Внизу, в столовой, Гущин позвонил пароходному лакею в грязном, вонючем фраке и велел принести две порции чаю с лимоном. Поколебался немного и прибавил: «И пирожных там каких-нибудь и вообще…» Хотел было предложить Груне рыбную солянку или стерлядочку и вина, но испугался, что уйдет на этот кутеж пропасть денег, и не решился.
Груня с удовольствием и со стеснением оглядывала жалкую роскошь салона: обои из линолеума, зеркало в раме поддельного красного дерева, электрическую арматуру, вытертый бархат скамеек и кресел.

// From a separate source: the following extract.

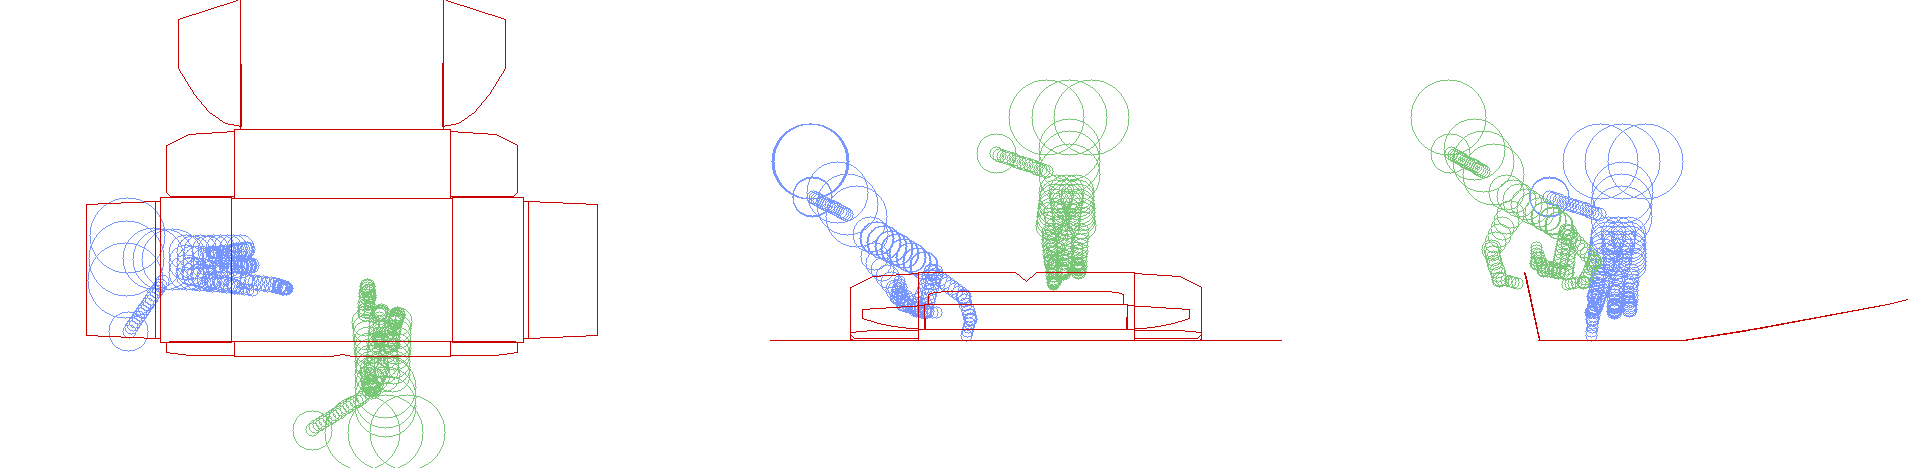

Все это было из другого, незнакомого, аристократического мира, к которому несомненно принадлежал и Гущин с его вельветиновым пиджачком, пенсне, батистовым галстуком бабочкой и непонятными, приподнятыми оборотами речи.
– Разговор, не вязавшийся на палубе, стал здесь еще тяжелее. Гущин рассказывал о себе, о писателях, о первых представлениях, о редакциях. Груня внимательно слушала и лишь изредка отворачивалась в сторону, чтобы под углом полумонашеского платка скрыть короткую зевоту, или зевала одними ноздрями, сжав челюсти. Когда же она говорила о скуке монастырской жизни, о долгих церковных службах, о надоевших грибах, снетках, капусте и рыбе, о вышивках золотом и блестками, о хоровом пении, о подозрительности и придирчивости матушек, – скучал Гущин. Он всегда скучал, если говорили не о нем или он не говорил о себе.
Мысль о том, что рядом, в двух шагах, пустая каюта, которую можно запереть, и что во всем помещении второго класса нет, кроме их двоих, ни одного пассажира, – эта мысль была нестерпимо волнующая; от нее холодело и на секунду останавливалось сердце, сладко ныло в животе и в ногах, потели и слабели руки, кружилась голова и по коже бежали щекотливые струйки. Но как приступить? Как это делается? Подсесть поближе? Взять руку? Схватить шутя за грудь? Подойти сзади, сжать двумя руками милую, скромную монашескую головку, отогнуть назад и начать целовать в губы? Пожать под столом ногу? Начать с комплиментов? Заговорить о любви? Рыцарски предложить к ее услугам свою каюту? Нет, это все казалось невозможным, невероятным, неисполнимым. У других это выходит как-то просто, само собою. Должно быть, есть у них какие-то слова и движения, какие-то особые желания, каких Гущин не знает и к ним не способен. И он все чаще и чаще делал паузы, постукивал пальцами по клеенке стола и тянул бессмысленно: «Да-а-а… так, так, так… угму… да…»
Вдруг тяжелые шаги послышались на ступеньках трапа. Они спускались все ниже и ниже, и казалось, под ними гнулась металлическая лестница. Гущин оторопел, и сердце у него затрепеталось, как живой воробей, взятый рукою. Дверь открылась. Наклонив голову, чтобы не стукнуться, вошел в столовую Кудеяр, большой и несуразный, точно слон, введенный в комнату.
– Ты что же это шляешься по каютам, мокрохвостая! – загудел он своим сиплым басом, густо переполнившим салон. – Нашли место, где чаи распивать. Марш! Ходу наверх. Вот скажу отцу… Он те раскочетит.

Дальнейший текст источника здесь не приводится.